Mitochondrial Oxidative Stress and Cell Death in Podocytopathies

Abstract

Podocytopathies are kidney diseases that are driven by podocyte injury with proteinuria and proteinuria-related symptoms as the main clinical presentations. Albeit podocytopathies are the major contributors to end-stage kidney disease, the underlying molecular mechanisms of podocyte injury remain to be elucidated. Mitochondrial oxidative stress is associated with kidney diseases, and increasing evidence suggests that oxidative stress plays a vital role in the pathogenesis of podocytopathies. Accumulating evidence has placed mitochondrial oxidative stress in the focus of cell death research. Excessive generated reactive oxygen species over antioxidant defense under pathological conditions lead to oxidative damage to cellular components and regulate cell death in the podocyte. Conversely, exogenous antioxidants can protect podocyte from cell death. This review provides an overview of the role of mitochondrial oxidative stress in podocytopathies and discusses its role in the cell death of the podocyte, aiming to identify the novel targets to improve the treatment of patients with podocytopathies.

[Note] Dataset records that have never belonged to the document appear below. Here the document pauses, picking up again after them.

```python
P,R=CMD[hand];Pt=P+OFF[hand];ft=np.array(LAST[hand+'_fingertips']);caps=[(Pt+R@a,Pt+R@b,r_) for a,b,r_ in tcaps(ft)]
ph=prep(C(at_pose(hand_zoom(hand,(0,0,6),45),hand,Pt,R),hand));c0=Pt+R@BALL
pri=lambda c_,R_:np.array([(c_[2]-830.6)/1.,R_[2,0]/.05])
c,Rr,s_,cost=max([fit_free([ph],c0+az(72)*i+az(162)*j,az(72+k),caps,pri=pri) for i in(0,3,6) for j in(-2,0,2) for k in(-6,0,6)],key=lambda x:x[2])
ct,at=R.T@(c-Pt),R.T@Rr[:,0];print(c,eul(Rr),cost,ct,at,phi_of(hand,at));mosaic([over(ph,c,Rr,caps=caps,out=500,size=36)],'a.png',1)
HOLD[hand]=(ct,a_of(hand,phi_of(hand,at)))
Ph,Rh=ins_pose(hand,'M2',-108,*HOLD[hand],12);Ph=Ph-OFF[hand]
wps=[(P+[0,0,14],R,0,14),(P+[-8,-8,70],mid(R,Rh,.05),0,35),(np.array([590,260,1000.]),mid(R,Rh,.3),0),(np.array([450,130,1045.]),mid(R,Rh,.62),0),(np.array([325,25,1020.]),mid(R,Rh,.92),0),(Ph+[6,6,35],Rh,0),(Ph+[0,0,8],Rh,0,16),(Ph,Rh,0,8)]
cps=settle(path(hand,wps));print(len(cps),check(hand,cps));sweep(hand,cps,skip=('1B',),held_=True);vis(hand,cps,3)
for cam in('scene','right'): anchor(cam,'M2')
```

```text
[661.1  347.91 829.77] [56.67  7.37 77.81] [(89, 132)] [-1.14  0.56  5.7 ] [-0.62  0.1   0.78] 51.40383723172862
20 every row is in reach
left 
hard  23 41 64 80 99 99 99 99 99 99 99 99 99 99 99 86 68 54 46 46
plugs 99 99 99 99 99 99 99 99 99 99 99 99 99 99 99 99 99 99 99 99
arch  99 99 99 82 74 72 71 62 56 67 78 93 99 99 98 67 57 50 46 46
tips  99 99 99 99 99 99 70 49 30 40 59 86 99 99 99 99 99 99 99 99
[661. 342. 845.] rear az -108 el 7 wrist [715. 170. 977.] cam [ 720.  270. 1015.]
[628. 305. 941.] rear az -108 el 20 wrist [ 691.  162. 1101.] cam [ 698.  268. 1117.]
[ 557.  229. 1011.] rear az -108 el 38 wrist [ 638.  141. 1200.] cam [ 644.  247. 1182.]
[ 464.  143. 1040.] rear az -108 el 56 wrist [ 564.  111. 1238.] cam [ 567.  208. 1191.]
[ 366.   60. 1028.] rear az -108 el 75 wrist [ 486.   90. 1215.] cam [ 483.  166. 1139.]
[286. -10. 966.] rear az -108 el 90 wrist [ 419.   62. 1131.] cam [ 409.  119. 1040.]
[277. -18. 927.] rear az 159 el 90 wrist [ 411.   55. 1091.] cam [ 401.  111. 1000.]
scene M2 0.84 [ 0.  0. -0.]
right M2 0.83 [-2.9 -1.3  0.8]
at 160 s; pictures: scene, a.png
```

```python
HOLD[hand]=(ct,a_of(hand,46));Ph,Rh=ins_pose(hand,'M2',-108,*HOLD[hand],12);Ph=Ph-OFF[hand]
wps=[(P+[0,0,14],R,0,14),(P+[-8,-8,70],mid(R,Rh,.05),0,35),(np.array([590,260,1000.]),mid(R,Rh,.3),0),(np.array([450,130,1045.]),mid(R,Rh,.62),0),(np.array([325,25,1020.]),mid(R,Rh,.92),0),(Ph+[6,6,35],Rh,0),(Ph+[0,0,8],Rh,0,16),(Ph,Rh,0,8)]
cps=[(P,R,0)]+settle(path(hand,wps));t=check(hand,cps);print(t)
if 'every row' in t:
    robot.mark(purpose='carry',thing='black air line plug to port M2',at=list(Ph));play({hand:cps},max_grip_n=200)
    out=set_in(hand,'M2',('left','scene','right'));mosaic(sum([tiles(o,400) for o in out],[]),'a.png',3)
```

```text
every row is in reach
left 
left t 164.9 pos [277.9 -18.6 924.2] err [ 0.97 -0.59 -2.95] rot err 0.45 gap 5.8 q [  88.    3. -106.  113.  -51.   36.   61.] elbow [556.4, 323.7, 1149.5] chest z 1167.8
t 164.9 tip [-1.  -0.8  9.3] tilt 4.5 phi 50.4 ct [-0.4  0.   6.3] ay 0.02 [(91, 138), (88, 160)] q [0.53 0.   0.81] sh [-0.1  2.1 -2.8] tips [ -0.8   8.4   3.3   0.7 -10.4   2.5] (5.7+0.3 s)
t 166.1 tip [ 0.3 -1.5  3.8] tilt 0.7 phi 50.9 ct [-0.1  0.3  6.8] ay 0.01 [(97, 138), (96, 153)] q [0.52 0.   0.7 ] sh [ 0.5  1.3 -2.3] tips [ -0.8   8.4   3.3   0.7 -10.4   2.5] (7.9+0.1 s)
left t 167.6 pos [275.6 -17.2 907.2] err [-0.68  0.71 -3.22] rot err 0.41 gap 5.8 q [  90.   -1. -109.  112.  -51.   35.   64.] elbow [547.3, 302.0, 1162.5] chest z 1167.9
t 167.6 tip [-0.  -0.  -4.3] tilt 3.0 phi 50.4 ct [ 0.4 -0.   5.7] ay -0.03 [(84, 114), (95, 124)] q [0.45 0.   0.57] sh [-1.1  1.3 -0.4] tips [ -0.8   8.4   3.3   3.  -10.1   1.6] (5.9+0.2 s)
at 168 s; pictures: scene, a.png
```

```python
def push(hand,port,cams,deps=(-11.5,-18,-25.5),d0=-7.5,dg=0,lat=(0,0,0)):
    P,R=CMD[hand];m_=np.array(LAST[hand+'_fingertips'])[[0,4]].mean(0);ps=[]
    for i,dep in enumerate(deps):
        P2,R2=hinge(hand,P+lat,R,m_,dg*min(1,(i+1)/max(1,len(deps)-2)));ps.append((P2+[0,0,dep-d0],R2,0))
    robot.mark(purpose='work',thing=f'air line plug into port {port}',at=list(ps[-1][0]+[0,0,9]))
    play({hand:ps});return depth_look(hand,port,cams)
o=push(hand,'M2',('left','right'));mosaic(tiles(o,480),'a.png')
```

Keywords: antioxidant defense; cell death; mitochondrial oxidative stress; podocytopathies; reactive oxygen species (ROS).

Figure 1

Oxidative stress plays a significant role in the pathogenesis of podocytopathies. Various harmful stimuli, such as puromycin aminonucleoside, immune complexes, HG, and Ang II, upregulate NOX, Cyt C, and P450, and downregulate mitochondrial respiration chain complexes (complex I, II, III, and IV), Ub, and antioxidant defense systems, including SOD, GPX, CAT, GSH, Prdx, and Trx. Excessive ROS accumulation in the podocyte causes damage to DNA, lipids, and proteins, and activates downstream signaling pathways, leading to podocyte foot process effacement, loss, and detachment, with clinical presentations of proteinuria and proteinuria-related symptoms. HG, high glucose; Ang II, angiotensin II; AT1R, angiotensin II type 1 receptor; AOPPs, advanced oxidation protein products; AGEs, advanced glycation end-products; RAGE, receptor of advanced glycation end-products; MC, mineralocorticoid; MR, mineralocorticoid receptor; C5b-9, C5b-9 membrane attack complex; NOX, NADPH oxidase; I, complex I; II, complex II; III, complex III; IV, complex IV; Ub, quinone; Cyt c, cytochrome c; SOD, superoxide dismutase; GPX, glutathione peroxidase; CAT, catalase; GSH, glutathione; Prdx, peroxiredoxin; Trx, thioredoxin; P450, cytochrome P450; and ROS, reactive oxygen species.

Figure 2

Molecular mechanisms for oxidative stress-triggered podocyte apoptosis. Oxidative stress upregulates FasL to activate the CASP8-mediated extrinsic apoptosis pathway. As for intrinsic apoptosis, p53, PI3K/Akt, and P38 MAPK pathways are activated by oxidative stress, and the expression levels of BAX, PUMA, BIM, and Cyt C are elevated, whereas anti-apoptotic BCL2 is reduced. Whereafter, CASP9 is activated to cleave pro-CASP3 to activate CASP3, which ultimately cleaves cellular components and leads to apoptosis. ER stress is also activated, UPR triggers CHOP- and CASP12-dependent apoptosis, and CHOP activation downregulates BCL2, indicating that intrinsic apoptosis is involved. Moreover, oxidative stress activates CASP-independent apoptosis via upregulating AIF. FasL, Fas ligand; CASP, caspase; Cyt C, cytochrome c; BCL2, B-cell lymphoma-2; BIM, BCL2-interacting mediator of cell death; PUMA, p53-upregulated modulator of apoptosis; BAX, BCL2-associated X; ER, endoplasmic reticulum; UPR, unfolded protein response; CHOP, CCAAT/enhancer-binding protein-homologous protein; and AIF, apoptosis-inducing factor.